Most breeders aren’t made of stone. If you spend two months raising a litter of 400 gram, blind, mole-like critters to active 20 kg pre-adolescents then you have a relationship with each and every one at the end. You do your homework and you try and match the personality of the pup you know with your reading of the prospective new owners. Then you hope for the best.
It doesn’t always work out.
Luke, born Swordstone Jupiter, seems to have started well in that he went to a good home with a couple who had two young girls who adored him. We would occasionally get happy snaps and were saddened after 5-years to get a call saying that Luke had attacked and badly hurt another family dog, a Labrador, in the presence of the youngest daughter. They couldn’t take the chance of it happening again and the children becoming collateral damage. Luke had to be rehomed.
We really don’t know the real story but, as we later found out, he was food obsessed and an accomplished food thief (unheard of with wolfhounds). No… not a ‘thief’: ‘artist’ is better. Putting two and two together (and maybe making six) circumstances appear to have changed, there was a move to a smaller property. Maybe his thieving habits saw him banished to the yard with a change in status. Resentment of the Labrador, a house dog apparently, who then got nailed when he invaded Luke’s territory unexpectedly.

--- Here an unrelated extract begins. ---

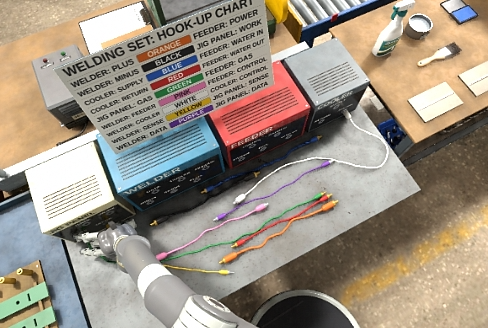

Luke’s new life starting off boarding with Ingrid. Then Frances near Hartebeestport, who has an enormous plot in the Magaliesberg, and had previously owned wolfhounds, took him on. She now has a few terriers. When we arrived with him, he seemed calm enough and he immediately set off casing the surrounding bush. However, in hindsight, one Jack Russel in particular was already giving him the eye. It lasted precisely 24 hours before we were called back, a damaged Russel was off to the vet to be stitched up and Luke was back with Ingrid where he stayed while the Club tried to re-home him. That was difficult as he now had an aggressive reputation. Give a dog a bad name etc., etc. Eventually Julia and I decided to take a chance and his brother Joe-joe and I took a drive down to Ingrid to see how they’d get on. Walks on leads went well and so did a run off lead. Reunion pictured below.
So, Luke came home and was introduced, fingers crossed, one by one, to the other five adult hounds. That went well too. Long story short, apart from one noisy stand-off during feeding (some hair lost, much sound and fury signifying nothing) he fitted in like he’d never been away. He and Joe-joe were pals. It was hard to tell them apart, lying side by side like two hairy sphinxes on their bed.

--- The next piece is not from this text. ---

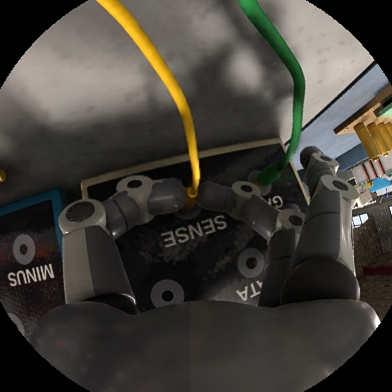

Luke was a true master of the stroll-by sandwich snatch. All done without missing a beat. Blink and you’d miss it. Tut-tut you may say but you’ve got to admire talent when you see it.

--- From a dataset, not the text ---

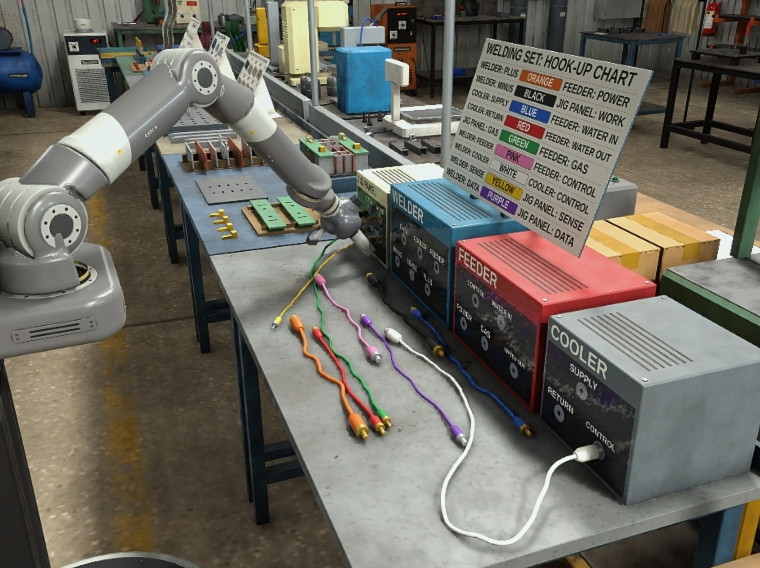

Come twilight he’d set off on a patrol around the lawn and he soon figured out how to open the gate to the lower field. That was something that had baffled all the others but they all have Luke’s gate-meme now and all of them can open it (also, only in the evening).
Then Luke would stroll back up the lawn and assume his Lion King pose with one paw draped over the other and stare off into the distance. He seemed sad somehow.
He was only with us for just over a year. Luke passed from away from torsion in April 2018 and his ashes are now scattered (along with many more Swordstone hounds) in the fynbos at the top of a mountain pass in the Cape.